The Bee Sex Mystery — Resolved
It was François Huber, a blind naturalist and his skilled assistant François Burnens who finally solved the riddle of bee sex. They placed a pierced container with drones in a sealed hive with virgin queens and proved that queens could not be impregnated merely by drones’ odor.
Another common idea during Huber’s time suggested that a noble queen did not actually indulge in a commoner’s act of fertilization, and she could somehow self-fertilize. So Huber and Burnens sealed a drone-less hive with virgin queens, and no offsprings emerged. It gave the same result when they sealed drones and virgin females in the same hive. So they concluded that fertilization must take place outside the hive.
Huber and Burnens (and 15 years prior, a Slovenian beekeeper, Anton Janscha) popularized the idea of the mating flight. They observed that several drones followed the queen bee when she left the hive. She was covered with fertilization marks and filled with male seminal fluid when she returned. So they concluded that drones fertilize a queen bee mid-air, and this finding was published in 1806.
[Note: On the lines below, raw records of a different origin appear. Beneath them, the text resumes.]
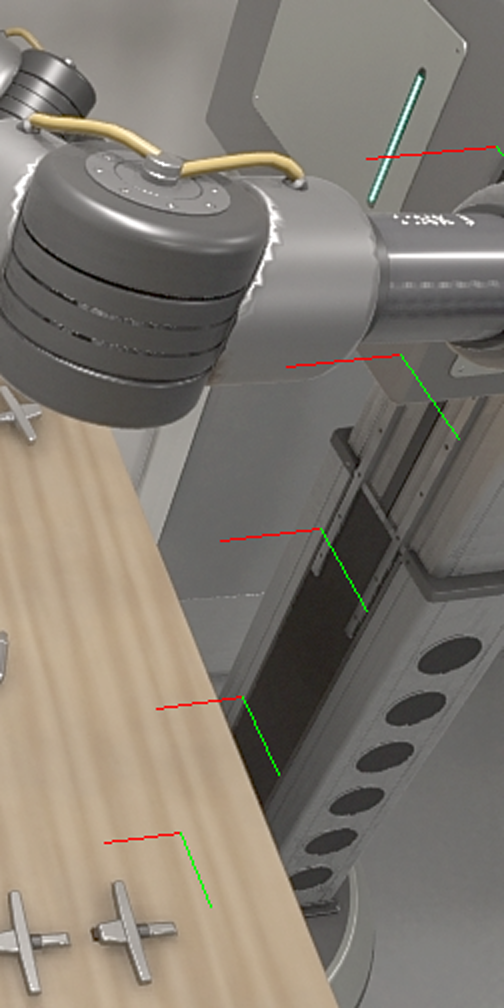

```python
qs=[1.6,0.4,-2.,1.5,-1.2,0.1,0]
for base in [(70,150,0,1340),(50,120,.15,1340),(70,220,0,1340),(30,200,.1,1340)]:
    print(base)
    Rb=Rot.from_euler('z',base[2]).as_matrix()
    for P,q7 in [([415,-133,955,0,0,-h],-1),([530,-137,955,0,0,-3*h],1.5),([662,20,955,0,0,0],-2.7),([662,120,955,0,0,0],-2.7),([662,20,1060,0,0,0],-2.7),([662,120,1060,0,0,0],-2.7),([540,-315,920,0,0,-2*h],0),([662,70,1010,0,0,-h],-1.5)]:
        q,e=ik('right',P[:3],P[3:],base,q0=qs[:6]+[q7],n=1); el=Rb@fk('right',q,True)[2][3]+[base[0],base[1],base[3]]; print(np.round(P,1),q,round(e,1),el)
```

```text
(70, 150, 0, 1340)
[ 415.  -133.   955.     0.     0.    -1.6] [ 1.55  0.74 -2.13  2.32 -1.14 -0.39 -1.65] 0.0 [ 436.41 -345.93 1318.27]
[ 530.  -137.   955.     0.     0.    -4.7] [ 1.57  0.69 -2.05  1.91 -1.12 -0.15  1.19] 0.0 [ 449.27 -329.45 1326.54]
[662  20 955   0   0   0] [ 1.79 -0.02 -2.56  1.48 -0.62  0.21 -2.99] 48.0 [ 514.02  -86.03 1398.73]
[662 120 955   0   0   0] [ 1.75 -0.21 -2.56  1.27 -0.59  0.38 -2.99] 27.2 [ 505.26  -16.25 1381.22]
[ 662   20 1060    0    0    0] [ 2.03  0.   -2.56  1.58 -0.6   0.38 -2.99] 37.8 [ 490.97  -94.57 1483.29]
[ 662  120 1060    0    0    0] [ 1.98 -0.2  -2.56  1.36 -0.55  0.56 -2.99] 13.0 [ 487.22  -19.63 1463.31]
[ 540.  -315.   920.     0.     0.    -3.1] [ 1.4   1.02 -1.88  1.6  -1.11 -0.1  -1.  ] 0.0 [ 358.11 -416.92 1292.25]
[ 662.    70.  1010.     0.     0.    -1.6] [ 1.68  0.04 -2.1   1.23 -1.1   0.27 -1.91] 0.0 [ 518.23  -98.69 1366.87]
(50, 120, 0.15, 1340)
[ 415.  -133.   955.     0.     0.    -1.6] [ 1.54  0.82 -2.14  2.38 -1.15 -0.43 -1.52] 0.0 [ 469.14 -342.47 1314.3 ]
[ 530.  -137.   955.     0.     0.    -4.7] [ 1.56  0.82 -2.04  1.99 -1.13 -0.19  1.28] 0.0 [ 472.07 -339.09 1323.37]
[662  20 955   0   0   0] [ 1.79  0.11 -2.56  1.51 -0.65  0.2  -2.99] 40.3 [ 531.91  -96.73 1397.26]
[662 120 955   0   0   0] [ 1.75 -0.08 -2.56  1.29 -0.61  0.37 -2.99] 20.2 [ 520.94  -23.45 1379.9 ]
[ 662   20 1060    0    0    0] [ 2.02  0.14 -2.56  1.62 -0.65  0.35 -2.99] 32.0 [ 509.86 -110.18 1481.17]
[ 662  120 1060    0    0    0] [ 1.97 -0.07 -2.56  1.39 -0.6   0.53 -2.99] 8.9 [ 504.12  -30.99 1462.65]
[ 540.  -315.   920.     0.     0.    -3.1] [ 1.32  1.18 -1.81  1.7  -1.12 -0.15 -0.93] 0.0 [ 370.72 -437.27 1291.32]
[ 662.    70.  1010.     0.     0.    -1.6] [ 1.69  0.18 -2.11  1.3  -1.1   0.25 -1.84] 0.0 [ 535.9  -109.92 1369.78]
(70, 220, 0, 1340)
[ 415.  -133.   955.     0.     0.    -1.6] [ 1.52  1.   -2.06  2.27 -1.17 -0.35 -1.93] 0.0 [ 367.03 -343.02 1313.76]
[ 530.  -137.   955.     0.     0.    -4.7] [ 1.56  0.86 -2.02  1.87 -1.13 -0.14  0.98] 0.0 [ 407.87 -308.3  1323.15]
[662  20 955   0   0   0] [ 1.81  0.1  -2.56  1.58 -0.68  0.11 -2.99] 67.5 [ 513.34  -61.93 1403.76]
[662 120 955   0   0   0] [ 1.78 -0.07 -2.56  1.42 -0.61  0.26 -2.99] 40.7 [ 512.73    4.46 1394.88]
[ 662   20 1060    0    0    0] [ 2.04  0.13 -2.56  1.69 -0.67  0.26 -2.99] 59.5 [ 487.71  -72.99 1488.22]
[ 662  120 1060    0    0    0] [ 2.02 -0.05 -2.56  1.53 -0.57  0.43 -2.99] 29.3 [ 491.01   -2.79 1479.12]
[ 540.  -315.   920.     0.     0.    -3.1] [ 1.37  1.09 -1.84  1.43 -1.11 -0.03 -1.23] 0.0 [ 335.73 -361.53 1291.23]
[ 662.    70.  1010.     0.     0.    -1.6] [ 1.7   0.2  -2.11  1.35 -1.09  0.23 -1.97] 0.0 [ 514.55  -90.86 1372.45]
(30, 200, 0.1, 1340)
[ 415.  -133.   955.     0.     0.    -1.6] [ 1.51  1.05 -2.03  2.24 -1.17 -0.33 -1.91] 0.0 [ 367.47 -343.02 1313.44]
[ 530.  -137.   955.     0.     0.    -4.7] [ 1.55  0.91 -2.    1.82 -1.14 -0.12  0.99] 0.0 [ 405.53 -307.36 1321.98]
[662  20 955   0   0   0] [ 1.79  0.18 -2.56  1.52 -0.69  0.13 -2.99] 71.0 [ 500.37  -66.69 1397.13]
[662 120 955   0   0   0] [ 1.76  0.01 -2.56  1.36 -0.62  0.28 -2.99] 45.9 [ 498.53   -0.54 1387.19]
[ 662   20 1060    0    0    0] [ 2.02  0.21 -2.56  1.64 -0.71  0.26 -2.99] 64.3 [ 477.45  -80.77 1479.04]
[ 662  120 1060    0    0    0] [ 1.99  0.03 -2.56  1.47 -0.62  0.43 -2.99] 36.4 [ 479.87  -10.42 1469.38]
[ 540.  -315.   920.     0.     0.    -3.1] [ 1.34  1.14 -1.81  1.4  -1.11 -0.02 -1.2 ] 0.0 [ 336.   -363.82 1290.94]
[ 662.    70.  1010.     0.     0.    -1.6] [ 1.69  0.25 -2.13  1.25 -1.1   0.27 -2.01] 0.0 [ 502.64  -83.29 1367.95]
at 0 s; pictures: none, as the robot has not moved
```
Huber and Burnens also provided a breakthrough in another old theory. Observations in the 1760s showed that fundamentally a queen bee was not different or unique, and nurturing played an essential role in determining which larvae became queens. Back then, it was received with considerable skepticism as it went against the natural hierarchy of rulers, of bees, or of humans. However, when Huber and Burnens systematically proved and popularized the same theory, it was received more openly, perhaps because the world had become a little more accepting.
So finally, a long-standing debate rooted in societal and personal biases was debunked after over 2000 years. And the reproductive queen bee was given her rightful place on the throne. We have since understood the important role bees play in sustaining human life, and the queen bee is at the center of it all.
In this account, a person’s social environment played a significant role in keeping them from seeing what seems obvious to us today. It kept them from reasoning with an open mind and accepting answers.
Directly or indirectly, social influence impacts our personal choices and considerations, even today. And these choices could affect the crucial discoveries of our time. If we want our world to prosper, every individual should see beyond a conventional society and question the norm. As Carl Sagan rightly said,
“If we long for our planet to be important, there is something we can do about it. We make our world significant by the courage of our questions and by the depth of our answers.”